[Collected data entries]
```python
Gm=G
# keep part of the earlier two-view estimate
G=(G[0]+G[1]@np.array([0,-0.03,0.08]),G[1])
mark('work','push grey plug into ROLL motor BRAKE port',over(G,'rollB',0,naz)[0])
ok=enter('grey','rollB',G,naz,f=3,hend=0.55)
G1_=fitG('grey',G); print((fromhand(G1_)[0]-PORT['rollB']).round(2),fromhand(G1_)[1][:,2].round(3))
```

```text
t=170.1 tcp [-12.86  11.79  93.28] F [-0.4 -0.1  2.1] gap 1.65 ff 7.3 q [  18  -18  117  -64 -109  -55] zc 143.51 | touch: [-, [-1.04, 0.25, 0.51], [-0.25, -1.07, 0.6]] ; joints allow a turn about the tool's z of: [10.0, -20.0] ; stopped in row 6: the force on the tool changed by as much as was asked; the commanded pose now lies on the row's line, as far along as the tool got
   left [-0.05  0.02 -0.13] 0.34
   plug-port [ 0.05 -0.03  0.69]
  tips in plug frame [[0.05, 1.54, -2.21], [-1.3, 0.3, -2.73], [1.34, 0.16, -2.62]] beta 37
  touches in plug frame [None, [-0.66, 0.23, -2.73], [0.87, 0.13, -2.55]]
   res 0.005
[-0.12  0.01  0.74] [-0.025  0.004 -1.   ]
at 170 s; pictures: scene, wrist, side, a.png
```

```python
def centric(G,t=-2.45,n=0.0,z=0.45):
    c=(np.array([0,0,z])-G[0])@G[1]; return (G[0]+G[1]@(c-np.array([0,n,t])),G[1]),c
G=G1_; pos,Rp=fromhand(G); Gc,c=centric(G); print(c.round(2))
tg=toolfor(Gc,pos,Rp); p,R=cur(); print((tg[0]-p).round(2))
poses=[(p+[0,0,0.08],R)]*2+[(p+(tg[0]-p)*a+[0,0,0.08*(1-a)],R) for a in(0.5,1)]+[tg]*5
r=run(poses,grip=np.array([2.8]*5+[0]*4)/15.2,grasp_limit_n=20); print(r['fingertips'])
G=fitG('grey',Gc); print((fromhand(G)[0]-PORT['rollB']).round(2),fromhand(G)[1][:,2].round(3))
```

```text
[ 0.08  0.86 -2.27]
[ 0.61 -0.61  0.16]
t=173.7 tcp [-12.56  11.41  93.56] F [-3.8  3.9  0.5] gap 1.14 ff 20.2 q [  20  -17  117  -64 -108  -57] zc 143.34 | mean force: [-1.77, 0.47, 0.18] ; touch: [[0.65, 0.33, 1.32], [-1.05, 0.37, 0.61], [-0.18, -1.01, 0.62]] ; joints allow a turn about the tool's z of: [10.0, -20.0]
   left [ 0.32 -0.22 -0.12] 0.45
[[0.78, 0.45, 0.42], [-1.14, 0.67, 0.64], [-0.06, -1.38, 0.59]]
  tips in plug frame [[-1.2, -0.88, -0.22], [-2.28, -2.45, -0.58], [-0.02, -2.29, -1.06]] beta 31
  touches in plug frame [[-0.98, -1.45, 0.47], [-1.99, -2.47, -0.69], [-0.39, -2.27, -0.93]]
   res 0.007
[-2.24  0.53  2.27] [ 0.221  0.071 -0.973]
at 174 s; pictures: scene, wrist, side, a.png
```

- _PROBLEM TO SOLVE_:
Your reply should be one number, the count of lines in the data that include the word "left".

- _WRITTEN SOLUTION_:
2